"Makasih tumpangannya, Dev," ucap Anneth sembari memberikan helmnya ke Deven. Lelaki itu mengangguk sebagai respon. Tak lupa, ia mengacak rambut Anneth yang malah membuat empunya tersipu.
"Masuk gih."
Anneth mengangguk seraya tersenyum. Memperlihatkan lesung pipi nya. Setelah melambaikan tangannya, Anneth segera berjalan memasuki pekarangan rumah. Namun, tepat sebelum Deven menancapkan gasnya, terdengar teriakan Anneth.
"Semangat pdkt-nya, Dev!"
Seutas senyum terbentuk di wajah Deven. Lagi-lagi, Anneth berhasil membuat pipinya panas hanya dengan cara sederhana.
Begitu Anneth sudah masuk rumah, Deven melajukan motornya di jalanan. Sungguh, hatinya sedang bimbang sekarang. Bagaimana caranya agar mendapatkan Charisa?
Untuk menyegarkan pikirannya itu, Deven mampir ke sebuah Cafe. Mungkin secangkir kopi dingin mampu memberikan ide untuk memperjuangkan gadis yang disayanginya itu.
Ia memilih kursi di dekat jendela. Ditatapnya pemandangan jalan raya yang sedang padat-padatnya karena memang sedang jam pulang kantor. Namun netranya menangkap sesosok wanita yang sangat ia kenali. Tunggu, sedang apa wanita itu? Ya ampun, benarkah? Ia sedang bermesraan?
Dengan langkah tergesa-gesa ia mengambil kunci motornya. Tak lupa sebelumnya ia menaruh sejumlah uang dimeja. Rahangnya yang mengeras, serta tangan yang dikepal kuat, sudah lebih dari cukup untuk menjelaskan bagaimana Deven berusaha keras menahan emosinya.

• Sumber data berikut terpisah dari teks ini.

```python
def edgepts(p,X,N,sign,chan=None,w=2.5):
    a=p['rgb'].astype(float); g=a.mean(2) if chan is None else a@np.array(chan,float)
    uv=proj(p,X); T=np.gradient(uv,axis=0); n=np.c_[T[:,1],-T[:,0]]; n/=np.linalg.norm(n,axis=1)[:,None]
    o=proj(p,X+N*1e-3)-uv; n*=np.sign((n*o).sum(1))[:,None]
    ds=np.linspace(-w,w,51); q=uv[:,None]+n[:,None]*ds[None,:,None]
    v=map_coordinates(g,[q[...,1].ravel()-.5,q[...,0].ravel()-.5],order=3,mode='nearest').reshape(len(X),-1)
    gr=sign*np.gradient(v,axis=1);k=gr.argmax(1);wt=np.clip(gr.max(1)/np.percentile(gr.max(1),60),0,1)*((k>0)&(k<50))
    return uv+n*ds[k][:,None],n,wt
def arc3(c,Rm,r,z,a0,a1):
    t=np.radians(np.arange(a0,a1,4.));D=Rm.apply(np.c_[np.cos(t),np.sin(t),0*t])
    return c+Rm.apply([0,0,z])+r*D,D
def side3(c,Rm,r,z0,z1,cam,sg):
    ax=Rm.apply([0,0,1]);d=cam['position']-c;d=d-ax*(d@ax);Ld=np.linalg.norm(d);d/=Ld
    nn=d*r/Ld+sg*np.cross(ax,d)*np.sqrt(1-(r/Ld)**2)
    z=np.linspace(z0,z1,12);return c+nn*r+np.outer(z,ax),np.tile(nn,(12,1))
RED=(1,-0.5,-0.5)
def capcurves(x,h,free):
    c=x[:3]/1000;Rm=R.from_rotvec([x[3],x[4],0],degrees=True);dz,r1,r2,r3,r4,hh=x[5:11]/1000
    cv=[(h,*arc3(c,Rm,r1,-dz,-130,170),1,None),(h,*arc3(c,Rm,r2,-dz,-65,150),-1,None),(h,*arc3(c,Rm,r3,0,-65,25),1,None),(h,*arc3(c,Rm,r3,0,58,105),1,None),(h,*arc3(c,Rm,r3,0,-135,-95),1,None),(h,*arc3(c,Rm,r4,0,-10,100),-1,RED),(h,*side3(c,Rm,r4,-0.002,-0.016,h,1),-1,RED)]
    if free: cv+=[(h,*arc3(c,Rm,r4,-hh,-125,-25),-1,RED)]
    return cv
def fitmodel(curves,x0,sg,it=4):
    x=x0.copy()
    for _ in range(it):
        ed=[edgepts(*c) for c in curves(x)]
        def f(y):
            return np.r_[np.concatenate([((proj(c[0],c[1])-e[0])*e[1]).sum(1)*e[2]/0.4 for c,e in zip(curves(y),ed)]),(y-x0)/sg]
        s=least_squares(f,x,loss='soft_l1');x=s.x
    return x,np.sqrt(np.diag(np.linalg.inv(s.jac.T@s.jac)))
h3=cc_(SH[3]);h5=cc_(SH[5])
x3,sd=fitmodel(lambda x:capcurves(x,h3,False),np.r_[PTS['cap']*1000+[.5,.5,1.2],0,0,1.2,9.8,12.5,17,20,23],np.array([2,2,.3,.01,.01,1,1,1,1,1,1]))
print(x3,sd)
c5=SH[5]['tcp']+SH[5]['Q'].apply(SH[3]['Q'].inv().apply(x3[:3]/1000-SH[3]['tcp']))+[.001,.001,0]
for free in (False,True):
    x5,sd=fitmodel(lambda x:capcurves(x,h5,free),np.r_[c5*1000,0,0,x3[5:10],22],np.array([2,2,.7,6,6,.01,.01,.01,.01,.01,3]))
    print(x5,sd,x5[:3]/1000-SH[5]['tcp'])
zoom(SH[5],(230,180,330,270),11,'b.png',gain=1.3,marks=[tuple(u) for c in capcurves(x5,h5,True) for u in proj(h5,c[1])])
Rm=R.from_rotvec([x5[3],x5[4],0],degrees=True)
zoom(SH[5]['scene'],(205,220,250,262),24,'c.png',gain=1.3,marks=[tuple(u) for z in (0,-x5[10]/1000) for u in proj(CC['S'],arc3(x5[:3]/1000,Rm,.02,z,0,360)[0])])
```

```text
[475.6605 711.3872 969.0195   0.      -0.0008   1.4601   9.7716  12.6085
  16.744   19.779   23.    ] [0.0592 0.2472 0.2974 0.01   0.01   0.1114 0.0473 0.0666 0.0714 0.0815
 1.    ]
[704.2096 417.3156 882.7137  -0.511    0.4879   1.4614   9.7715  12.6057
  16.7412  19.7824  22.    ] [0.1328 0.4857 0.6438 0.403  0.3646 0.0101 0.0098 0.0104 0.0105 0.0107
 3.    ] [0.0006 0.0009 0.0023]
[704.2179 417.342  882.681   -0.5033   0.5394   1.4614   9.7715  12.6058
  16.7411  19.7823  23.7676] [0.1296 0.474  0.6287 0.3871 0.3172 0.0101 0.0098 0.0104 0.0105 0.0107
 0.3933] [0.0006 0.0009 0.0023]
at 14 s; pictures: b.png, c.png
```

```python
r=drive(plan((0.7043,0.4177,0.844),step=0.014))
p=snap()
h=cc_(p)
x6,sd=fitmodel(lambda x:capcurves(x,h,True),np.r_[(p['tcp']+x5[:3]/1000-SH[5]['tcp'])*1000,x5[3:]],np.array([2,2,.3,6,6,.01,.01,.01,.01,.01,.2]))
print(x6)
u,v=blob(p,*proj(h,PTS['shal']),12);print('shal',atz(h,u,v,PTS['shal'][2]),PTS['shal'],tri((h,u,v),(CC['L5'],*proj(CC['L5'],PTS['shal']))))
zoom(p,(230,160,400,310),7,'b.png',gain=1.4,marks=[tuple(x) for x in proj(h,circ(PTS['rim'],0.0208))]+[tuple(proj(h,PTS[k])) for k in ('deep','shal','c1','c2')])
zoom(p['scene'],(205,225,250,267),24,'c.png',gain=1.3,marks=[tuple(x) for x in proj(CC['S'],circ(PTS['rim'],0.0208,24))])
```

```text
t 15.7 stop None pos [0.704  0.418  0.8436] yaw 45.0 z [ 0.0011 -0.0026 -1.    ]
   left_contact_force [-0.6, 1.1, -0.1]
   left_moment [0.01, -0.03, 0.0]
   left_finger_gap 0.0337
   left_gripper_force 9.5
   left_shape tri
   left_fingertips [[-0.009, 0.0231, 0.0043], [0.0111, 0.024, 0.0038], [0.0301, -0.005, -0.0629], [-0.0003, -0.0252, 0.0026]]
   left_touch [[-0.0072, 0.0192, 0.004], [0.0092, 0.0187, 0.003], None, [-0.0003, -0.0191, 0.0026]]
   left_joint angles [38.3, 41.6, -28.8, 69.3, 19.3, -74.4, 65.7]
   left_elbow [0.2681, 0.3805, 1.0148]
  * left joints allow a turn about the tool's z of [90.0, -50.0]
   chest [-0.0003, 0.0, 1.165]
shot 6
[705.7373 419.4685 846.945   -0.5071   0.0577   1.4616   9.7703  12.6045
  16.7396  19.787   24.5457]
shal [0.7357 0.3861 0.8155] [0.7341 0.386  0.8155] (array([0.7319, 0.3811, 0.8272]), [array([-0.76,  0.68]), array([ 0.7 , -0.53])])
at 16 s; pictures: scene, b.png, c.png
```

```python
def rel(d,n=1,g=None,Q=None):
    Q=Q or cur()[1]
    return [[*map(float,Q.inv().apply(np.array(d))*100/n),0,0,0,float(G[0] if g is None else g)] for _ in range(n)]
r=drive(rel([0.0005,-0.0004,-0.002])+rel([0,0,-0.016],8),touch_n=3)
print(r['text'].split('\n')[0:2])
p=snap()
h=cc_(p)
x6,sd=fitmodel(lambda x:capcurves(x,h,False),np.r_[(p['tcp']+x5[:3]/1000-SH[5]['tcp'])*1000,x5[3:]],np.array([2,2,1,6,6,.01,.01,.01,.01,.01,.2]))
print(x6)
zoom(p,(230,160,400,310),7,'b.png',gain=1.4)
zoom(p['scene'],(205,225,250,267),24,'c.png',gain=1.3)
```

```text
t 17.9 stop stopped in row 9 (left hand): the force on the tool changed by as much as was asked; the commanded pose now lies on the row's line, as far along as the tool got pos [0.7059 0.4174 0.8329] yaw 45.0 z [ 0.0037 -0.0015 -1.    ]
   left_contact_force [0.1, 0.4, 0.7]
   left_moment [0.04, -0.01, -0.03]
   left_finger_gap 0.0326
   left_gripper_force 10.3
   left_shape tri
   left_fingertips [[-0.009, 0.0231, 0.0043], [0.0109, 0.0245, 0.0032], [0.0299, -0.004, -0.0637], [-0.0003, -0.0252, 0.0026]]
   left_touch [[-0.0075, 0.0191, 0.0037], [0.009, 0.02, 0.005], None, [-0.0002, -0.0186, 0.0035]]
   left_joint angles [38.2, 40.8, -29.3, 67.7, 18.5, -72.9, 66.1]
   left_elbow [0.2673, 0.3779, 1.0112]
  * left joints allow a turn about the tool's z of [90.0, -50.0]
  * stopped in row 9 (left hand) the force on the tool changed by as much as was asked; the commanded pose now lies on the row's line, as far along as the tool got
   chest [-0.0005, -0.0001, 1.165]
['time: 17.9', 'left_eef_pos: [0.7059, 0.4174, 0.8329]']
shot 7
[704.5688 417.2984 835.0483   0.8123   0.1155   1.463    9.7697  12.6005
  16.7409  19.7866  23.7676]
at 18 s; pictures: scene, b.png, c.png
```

Jaraknya kini sudah dekat. Hatinya begitu hancur meliha wanita yang selama ini sangat ia sayangi, ternyata mengecewakannya.
"Mama!"
***
"Anneth itu ada teman kamu, turun cepat."
Anneth menggerutu sebal begitu mendengar panggilan maminya dari lantai bawah. Dengan langkah gontai ia turun dari kamarnya. Berjalan menuju ruang tamu. Tak lupa dengan sebungkus chiki yang ia bawa dari dapur.
"Siapa sih-"
Nafas Anneth tercekat. Chiki yang ia genggam, jatuh berserakan. Kakinya seketika lemas. Mami Anneth tak menyadari perubahan anaknya itu. Beliau melanjutkan tugas rumah yang sempat terhenti karena suara bel dari teman Anneth.
"Hai, Delliecia."
Senyuman itu, Anneth hafal betul. Tanpa sadar, Anneth menggenggam lengan kanannya. Tempat dimana orang dihadapannya selalu membuat luka dengan menggunakan benda tajam. Tanpa merasa bersalah, ia duduk di sofa. Menyenderkan punggungnya dengan nyaman. Lantas tersenyum miring sembari menatap Anneth dari ujung rambut hingga ujung kaki.
"Kamu tak pernah berubah, Neth," kekehnya.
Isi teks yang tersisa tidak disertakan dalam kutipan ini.